この世界でいちばん古い記憶は、大きな本棚とメガネをかけて静かに本を読む気仙沼の祖父の姿。

「おじいちゃんみたいに本を読みたい!」と母に伝えると、当時住んでいた塩釜の図書館でたくさんの絵本を借りてきて読んでくれた。

ティモシーとサラ。フェリックスの手紙。ピーターラビット。淡い色の絵とやさしい物語は鮮明に思い出せる。今でも母と美術館へ行って楽しめるのは、その絵本たちのおかげかもしれない。

小学生になると共に仙台へ引越した。

1年生のクラスの隣が図書室で、司書の先生と仲良くなるほど入り浸っていた。「西公園に図書館があるよ」と教えてくれて、ひとり自転車をこいで通った。おひさまはらっぱとエンデのモモがだいすきで、借りて返すを繰り返していた。(借りれるものは買わないのが我が家の方針だった)

3年生になると定禅寺通りのメディアテークへ図書館が移転した。2階の子供向けゾーンを利用することが多かったけど、ときどき3階の大人向けゾーンに行くと心がおどった。

オレンジ色の照明。赤いソファー。高い天井。大人に見える大人たち。3階にある本を読めるようになりたい、そしてこの空間に似合う大人になりたいと思って、小学生時代の休日のほとんどはメディアテークにいた気がする。
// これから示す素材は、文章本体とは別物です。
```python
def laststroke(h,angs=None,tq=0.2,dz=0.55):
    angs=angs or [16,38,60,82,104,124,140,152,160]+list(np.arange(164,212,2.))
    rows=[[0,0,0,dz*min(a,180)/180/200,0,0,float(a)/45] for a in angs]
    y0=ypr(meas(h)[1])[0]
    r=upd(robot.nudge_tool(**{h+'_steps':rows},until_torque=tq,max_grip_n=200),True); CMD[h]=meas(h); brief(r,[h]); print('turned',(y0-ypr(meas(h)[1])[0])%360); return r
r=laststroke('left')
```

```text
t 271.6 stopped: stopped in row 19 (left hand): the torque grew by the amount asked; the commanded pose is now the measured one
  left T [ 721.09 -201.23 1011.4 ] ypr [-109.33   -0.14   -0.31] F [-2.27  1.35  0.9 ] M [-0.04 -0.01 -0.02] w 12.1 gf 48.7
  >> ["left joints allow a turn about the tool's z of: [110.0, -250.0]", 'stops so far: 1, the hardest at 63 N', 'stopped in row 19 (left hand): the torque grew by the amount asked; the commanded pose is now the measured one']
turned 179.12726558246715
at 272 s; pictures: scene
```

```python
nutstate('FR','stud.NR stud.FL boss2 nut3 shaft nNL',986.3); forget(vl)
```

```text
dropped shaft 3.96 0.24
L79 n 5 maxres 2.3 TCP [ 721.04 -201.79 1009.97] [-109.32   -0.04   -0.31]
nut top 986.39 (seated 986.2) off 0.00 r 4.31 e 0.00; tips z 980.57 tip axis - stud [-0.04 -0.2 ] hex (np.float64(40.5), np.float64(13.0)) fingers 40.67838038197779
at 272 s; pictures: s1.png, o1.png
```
中学の図書室はなかなか充実していた。カラフル、ノルウェイの森、4TEENを読むと中学時代の記憶が蘇る。思春期の例に倣ってクラスはそこそこ荒れていて、無関心を気取るよう独り図書室に逃げて読みふけった。

しかし高校生になると部活が忙しくなり、全く本を読まなくなった。シンプルに時間がなかった。憧れだったメディアテークの3階は受験勉強のために利用するだけで、棚に並ぶ本を手に取ることはなかった。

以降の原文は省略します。